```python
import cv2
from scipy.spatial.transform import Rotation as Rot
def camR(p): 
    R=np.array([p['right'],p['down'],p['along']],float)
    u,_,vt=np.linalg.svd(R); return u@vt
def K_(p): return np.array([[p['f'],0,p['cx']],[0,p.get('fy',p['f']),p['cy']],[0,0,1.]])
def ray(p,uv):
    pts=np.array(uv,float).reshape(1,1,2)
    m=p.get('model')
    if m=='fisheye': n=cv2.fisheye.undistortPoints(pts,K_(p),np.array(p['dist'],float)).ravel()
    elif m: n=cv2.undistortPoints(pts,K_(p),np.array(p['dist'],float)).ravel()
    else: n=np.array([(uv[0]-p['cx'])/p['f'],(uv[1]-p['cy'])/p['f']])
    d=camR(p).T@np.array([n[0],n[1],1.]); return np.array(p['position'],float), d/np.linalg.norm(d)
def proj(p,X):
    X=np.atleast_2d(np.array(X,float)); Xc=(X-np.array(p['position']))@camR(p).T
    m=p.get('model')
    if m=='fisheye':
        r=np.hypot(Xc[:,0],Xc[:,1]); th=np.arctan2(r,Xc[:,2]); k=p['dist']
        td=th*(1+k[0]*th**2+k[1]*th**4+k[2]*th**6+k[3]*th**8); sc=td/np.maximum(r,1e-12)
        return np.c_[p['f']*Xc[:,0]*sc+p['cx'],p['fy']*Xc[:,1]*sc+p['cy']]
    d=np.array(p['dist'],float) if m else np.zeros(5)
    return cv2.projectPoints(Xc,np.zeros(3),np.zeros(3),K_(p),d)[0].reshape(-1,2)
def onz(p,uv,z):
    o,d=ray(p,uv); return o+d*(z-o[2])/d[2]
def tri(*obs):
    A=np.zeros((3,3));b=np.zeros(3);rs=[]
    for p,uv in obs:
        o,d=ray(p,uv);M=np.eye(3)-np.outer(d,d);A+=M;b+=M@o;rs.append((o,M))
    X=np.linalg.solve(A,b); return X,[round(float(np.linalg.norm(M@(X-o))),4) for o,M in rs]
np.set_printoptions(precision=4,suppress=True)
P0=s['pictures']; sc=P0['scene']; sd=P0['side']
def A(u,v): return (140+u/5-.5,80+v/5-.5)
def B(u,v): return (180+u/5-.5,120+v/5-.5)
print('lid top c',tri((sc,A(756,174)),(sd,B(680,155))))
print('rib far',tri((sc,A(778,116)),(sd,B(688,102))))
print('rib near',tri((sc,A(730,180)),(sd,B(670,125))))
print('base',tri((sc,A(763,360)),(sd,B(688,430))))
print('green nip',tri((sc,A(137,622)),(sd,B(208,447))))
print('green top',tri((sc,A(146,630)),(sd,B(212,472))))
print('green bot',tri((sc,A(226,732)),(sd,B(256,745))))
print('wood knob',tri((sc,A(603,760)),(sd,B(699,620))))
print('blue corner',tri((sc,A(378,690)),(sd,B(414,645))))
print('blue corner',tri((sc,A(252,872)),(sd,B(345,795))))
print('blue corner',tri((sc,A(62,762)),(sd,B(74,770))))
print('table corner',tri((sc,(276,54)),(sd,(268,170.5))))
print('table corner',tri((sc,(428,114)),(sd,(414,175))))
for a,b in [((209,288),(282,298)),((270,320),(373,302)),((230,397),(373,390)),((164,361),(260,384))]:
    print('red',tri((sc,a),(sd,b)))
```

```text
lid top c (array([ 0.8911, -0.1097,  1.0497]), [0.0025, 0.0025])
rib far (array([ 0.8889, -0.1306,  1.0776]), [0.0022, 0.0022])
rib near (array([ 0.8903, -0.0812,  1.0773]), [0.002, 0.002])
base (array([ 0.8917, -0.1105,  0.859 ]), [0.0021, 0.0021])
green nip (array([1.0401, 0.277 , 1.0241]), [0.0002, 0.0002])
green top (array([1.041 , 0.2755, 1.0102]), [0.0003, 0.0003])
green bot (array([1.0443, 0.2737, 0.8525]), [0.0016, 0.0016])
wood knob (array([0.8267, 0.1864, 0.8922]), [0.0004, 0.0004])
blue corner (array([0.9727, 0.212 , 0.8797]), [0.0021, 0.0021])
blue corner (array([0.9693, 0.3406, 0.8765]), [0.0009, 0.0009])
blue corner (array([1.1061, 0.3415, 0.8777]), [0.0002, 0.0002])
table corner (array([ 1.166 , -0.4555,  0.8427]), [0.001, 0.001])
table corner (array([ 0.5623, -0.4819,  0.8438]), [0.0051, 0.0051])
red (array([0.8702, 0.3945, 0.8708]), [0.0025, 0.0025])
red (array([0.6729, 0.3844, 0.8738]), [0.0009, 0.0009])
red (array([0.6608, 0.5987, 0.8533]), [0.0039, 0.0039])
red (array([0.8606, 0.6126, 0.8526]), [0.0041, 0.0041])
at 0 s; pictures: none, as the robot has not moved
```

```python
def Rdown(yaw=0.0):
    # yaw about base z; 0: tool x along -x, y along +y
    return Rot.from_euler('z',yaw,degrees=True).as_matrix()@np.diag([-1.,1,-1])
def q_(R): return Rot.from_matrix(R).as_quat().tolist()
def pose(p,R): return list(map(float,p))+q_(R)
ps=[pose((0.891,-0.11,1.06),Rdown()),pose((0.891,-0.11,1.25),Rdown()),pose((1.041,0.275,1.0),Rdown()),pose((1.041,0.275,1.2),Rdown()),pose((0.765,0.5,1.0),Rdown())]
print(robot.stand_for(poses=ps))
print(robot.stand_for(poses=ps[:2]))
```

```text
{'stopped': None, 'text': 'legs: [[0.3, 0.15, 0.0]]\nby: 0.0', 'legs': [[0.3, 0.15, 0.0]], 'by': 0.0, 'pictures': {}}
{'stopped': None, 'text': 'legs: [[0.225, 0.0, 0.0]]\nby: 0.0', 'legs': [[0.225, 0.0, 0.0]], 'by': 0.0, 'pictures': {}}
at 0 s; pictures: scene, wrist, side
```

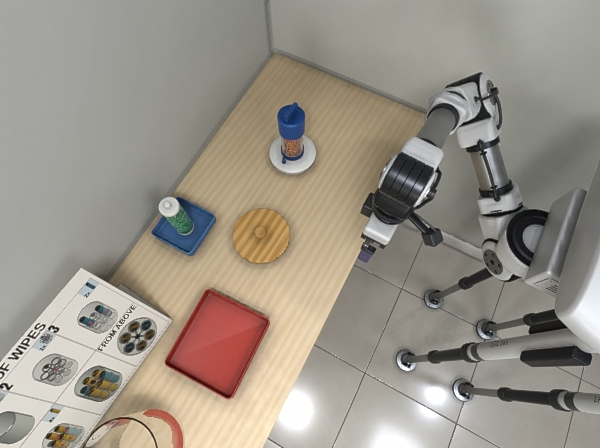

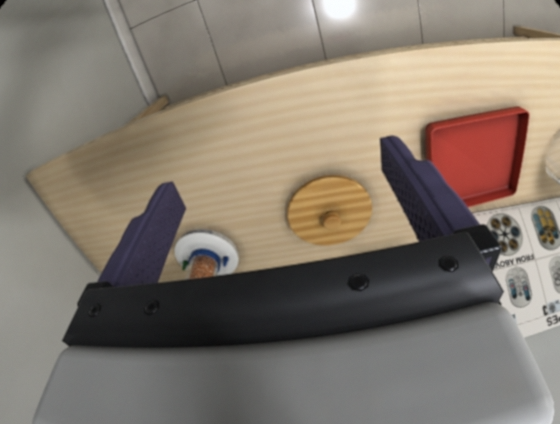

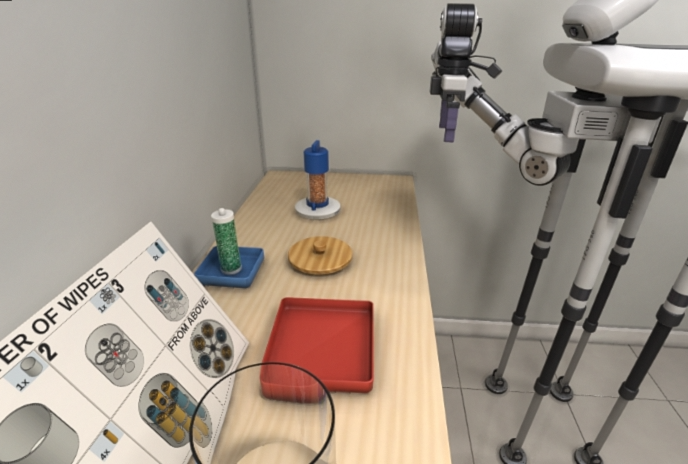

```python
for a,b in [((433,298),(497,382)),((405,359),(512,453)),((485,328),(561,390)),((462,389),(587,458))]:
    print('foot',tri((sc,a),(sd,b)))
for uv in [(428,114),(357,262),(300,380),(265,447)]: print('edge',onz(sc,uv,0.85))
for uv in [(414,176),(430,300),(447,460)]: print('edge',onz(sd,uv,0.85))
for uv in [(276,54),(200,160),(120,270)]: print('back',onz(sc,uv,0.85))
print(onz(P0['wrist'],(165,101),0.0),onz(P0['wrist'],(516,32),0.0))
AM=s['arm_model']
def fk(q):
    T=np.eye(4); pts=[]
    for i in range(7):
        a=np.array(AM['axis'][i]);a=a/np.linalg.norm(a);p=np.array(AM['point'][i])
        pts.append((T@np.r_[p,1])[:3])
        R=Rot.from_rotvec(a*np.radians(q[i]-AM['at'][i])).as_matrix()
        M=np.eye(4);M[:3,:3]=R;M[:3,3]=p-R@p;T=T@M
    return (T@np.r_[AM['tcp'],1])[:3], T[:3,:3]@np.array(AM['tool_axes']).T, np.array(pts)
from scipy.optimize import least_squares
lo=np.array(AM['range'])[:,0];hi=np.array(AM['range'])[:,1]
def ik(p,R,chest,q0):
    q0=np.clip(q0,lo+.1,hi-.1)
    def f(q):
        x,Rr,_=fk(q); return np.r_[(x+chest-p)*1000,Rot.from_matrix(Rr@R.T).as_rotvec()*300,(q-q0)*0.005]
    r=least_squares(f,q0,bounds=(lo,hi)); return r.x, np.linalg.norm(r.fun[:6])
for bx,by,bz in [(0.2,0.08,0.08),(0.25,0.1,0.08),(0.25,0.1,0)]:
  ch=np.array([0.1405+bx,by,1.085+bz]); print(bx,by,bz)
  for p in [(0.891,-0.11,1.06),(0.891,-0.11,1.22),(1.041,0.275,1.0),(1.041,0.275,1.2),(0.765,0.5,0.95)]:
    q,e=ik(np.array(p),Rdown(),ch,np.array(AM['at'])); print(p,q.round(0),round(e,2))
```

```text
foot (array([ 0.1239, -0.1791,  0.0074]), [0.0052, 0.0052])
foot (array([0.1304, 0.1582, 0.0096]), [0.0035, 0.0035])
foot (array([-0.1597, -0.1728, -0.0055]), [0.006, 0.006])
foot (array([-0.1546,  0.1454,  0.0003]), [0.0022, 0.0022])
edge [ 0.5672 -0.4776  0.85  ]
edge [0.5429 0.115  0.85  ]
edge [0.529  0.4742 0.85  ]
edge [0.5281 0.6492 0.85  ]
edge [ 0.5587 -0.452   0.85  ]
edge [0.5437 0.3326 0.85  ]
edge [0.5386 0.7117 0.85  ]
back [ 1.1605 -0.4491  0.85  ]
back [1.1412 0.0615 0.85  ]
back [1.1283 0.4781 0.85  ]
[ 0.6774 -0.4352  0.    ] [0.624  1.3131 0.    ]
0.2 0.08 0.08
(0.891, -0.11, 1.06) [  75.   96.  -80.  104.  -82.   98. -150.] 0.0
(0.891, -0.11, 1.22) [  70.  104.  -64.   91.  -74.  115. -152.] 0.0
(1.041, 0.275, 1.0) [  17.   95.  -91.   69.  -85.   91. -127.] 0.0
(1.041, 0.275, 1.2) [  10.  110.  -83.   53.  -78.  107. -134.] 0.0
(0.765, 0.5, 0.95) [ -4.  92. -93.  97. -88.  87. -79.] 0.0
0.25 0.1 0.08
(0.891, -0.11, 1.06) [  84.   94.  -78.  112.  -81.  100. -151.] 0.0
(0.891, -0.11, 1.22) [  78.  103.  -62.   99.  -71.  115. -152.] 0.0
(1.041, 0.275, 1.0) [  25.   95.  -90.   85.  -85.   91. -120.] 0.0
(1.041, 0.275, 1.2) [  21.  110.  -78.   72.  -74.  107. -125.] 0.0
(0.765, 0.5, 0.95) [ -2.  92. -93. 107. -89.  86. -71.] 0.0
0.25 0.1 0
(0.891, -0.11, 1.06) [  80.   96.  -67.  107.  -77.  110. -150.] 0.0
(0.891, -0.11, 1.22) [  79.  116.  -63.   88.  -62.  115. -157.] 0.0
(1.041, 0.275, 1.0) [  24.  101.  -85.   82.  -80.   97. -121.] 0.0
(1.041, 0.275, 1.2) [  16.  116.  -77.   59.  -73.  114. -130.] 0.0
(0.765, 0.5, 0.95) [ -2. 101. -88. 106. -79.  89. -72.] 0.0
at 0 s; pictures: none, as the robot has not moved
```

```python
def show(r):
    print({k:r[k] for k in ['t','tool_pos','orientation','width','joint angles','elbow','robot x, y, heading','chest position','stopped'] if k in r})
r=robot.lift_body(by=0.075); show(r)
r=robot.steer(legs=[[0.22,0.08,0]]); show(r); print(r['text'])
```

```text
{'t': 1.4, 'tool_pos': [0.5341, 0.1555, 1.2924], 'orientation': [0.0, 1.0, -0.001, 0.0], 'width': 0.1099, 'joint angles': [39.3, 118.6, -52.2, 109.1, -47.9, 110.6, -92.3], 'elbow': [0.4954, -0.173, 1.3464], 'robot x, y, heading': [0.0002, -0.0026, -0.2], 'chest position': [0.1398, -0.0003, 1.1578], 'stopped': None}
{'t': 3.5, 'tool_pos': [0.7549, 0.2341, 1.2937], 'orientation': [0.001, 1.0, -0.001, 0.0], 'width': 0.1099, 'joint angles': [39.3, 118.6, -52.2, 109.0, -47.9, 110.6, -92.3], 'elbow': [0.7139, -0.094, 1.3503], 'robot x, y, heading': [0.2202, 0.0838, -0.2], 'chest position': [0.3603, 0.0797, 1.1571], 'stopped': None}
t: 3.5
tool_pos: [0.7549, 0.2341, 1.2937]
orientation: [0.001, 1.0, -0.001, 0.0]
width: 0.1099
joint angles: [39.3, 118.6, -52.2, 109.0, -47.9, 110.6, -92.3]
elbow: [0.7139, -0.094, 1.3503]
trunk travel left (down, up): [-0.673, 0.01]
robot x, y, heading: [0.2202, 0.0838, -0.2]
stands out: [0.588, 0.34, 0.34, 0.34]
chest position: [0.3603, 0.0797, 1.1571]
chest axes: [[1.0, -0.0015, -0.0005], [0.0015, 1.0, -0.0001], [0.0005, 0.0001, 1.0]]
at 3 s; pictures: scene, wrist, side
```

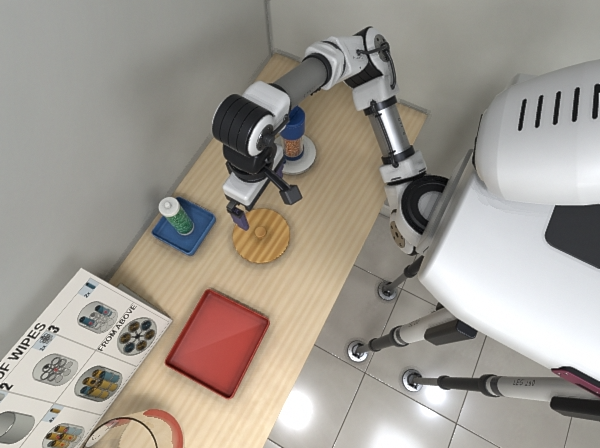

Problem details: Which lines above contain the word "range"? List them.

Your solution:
    for i in range(7):
lo=np.array(AM['range'])[:,0];hi=np.array(AM['range'])[:,1]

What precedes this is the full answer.